Il est facile de devenir travailleur pauvre. Temps partiel, SMIC, précarité, un seul revenu dans le foyer et une famille à nourrir... Beaucoup de facteurs qui peuvent diminuer les revenus du foyer et ainsi les faire toucher le seuil de pauvreté. Les politiques gouvernementales successives d’encouragement de la création d’emplois à bas salaire et d’incitations à la flexibilité du marché du travail ont sans doute contribué à renforcer ce phénomène. Cette pauvreté laborieuse sévit dans une société qui ne s’est pas adaptée à elle. En effet, ces travailleurs sont pris entre deux feux, l’accès au logement et l’accès à l’emploi. D’un côté, les bailleurs qui les considèrent comme des « personnes à risque » et donc qui sont réticents à louer des logements à des salariés sans emploi stable ou à faible revenu. De l’autre, les employeurs qui exigent un logement stable pour postuler à un emploi. Le « cercle vicieux » est là : pas de logement, pas d’emploi, vice versa...

Les nouvelles mesures du premier ministre Dominique de Villepin peuvent-elles faire sortir ces travailleurs ou chômeurs de ce type de situation ? « Je ne vois pas comment on peut espérer apporter une réponse au chômage ou aux travailleurs pauvres en développant ce type de politique », déclare Pierre Concialdi, un des auteurs du rapport de l’IRES. « Multiplier des contrats nouvelles embauches (CNE) qui ne vont pas donner de sécurité aux travailleurs, cela ne peut que réancrer davantage ces travailleurs dans le cercle vicieux. D’un côté, nous avons des pouvoirs publics qui encouragent la précarité de l’emploi et, de l’autre, des bailleurs qui exigent de leurs locataires des revenus stables, c’est-à-dire précisément ce qu’on leur refuse sur le marché de l’emploi », ajoute-t-il. En fait, il est à craindre qu’avec ce genre de mesure M. de Villepin prenne « le risque d’en créer encore un peu plus ».

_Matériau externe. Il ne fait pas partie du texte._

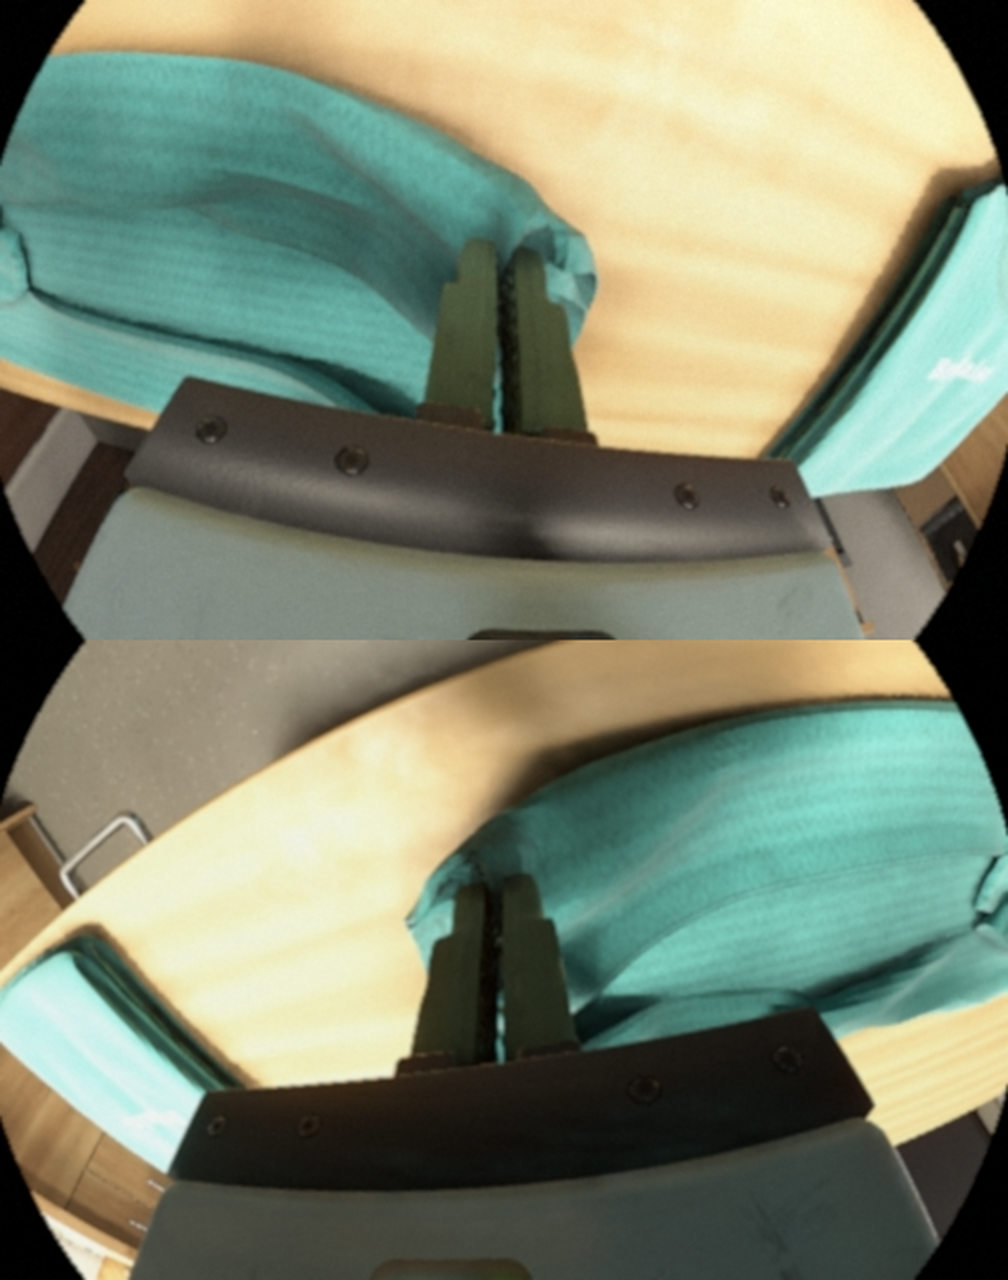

Pour Pierre Concialdi, les solutions à apporter pour sortir de l’ornière dépendent « du diagnostic que l’on porte sur la situation ». Selon lui, « les politiques publiques d’emplois sont contre-productives car elles tendent à accentuer la précarité plus qu’à la résorber et qu’elles n’ont pas d’impact sur le chômage ». Les nouvelles politiques devraient se fonder sur « deux leviers ». Une revalorisation « substantielle » du SMIC semble la première mesure à prendre, « lorsque l’on calcule le niveau de vie d’un smicard, même à temps plein, il est au voisinage du seuil de pauvreté. Aujourd’hui, avec un SMIC à temps plein, même célibataire, il y a un risque de pauvreté ». Deuxième acte, « revenir sur les politiques d’exonérations sociales sur les bas salaires, qui représentent plus de la moitié des salariés » afin de trouver de l’argent pour la formation notamment et de ne plus inciter les entreprises à employer des travailleurs non qualifiés.